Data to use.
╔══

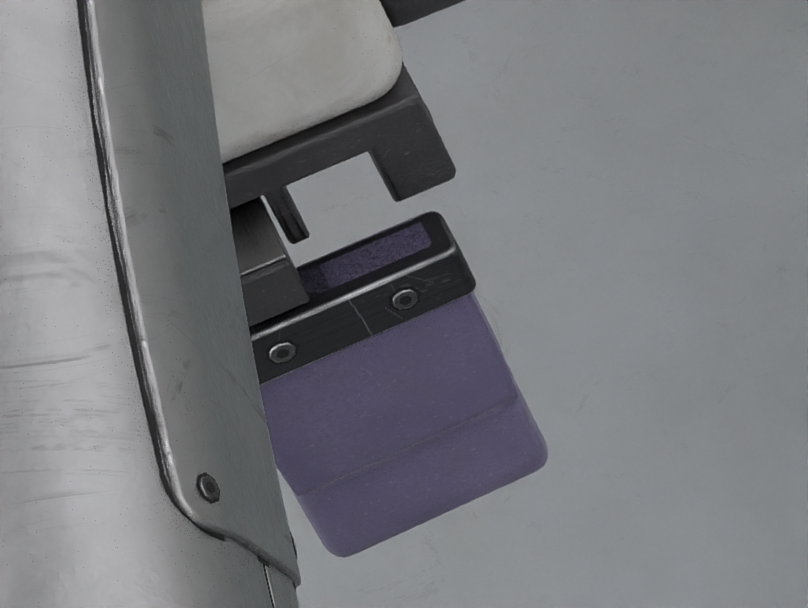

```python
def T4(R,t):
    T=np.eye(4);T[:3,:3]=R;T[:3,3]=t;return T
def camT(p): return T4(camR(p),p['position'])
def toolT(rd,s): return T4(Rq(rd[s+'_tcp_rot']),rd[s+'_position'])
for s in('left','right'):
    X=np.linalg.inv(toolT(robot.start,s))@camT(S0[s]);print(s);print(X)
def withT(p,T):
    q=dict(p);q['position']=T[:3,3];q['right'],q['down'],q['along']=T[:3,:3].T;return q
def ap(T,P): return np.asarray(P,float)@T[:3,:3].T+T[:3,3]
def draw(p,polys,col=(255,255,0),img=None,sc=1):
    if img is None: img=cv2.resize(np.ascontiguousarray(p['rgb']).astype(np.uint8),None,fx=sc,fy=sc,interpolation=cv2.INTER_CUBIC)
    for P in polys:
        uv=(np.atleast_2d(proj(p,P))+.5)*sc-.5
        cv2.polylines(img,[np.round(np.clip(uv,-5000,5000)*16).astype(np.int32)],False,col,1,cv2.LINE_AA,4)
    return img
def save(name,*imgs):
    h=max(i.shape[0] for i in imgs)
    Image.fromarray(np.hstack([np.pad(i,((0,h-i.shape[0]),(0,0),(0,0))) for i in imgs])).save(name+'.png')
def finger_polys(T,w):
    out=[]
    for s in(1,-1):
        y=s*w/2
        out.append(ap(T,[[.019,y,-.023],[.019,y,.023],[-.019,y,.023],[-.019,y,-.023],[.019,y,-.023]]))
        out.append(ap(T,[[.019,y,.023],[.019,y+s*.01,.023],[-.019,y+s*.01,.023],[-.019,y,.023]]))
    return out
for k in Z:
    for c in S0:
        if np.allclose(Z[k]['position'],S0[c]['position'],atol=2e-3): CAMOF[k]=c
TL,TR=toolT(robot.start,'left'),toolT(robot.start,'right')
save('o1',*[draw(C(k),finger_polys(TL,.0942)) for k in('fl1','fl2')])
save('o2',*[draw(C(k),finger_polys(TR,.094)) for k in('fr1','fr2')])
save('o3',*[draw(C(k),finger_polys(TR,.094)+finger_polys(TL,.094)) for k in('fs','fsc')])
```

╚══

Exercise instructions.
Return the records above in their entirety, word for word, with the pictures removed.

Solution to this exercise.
```python
def T4(R,t):
    T=np.eye(4);T[:3,:3]=R;T[:3,3]=t;return T
def camT(p): return T4(camR(p),p['position'])
def toolT(rd,s): return T4(Rq(rd[s+'_tcp_rot']),rd[s+'_position'])
for s in('left','right'):
    X=np.linalg.inv(toolT(robot.start,s))@camT(S0[s]);print(s);print(X)
def withT(p,T):
    q=dict(p);q['position']=T[:3,3];q['right'],q['down'],q['along']=T[:3,:3].T;return q
def ap(T,P): return np.asarray(P,float)@T[:3,:3].T+T[:3,3]
def draw(p,polys,col=(255,255,0),img=None,sc=1):
    if img is None: img=cv2.resize(np.ascontiguousarray(p['rgb']).astype(np.uint8),None,fx=sc,fy=sc,interpolation=cv2.INTER_CUBIC)
    for P in polys:
        uv=(np.atleast_2d(proj(p,P))+.5)*sc-.5
        cv2.polylines(img,[np.round(np.clip(uv,-5000,5000)*16).astype(np.int32)],False,col,1,cv2.LINE_AA,4)
    return img
def save(name,*imgs):
    h=max(i.shape[0] for i in imgs)
    Image.fromarray(np.hstack([np.pad(i,((0,h-i.shape[0]),(0,0),(0,0))) for i in imgs])).save(name+'.png')
def finger_polys(T,w):
    out=[]
    for s in(1,-1):
        y=s*w/2
        out.append(ap(T,[[.019,y,-.023],[.019,y,.023],[-.019,y,.023],[-.019,y,-.023],[.019,y,-.023]]))
        out.append(ap(T,[[.019,y,.023],[.019,y+s*.01,.023],[-.019,y+s*.01,.023],[-.019,y,.023]]))
    return out
for k in Z:
    for c in S0:
        if np.allclose(Z[k]['position'],S0[c]['position'],atol=2e-3): CAMOF[k]=c
TL,TR=toolT(robot.start,'left'),toolT(robot.start,'right')
save('o1',*[draw(C(k),finger_polys(TL,.0942)) for k in('fl1','fl2')])
save('o2',*[draw(C(k),finger_polys(TR,.094)) for k in('fr1','fr2')])
save('o3',*[draw(C(k),finger_polys(TR,.094)+finger_polys(TL,.094)) for k in('fs','fsc')])
```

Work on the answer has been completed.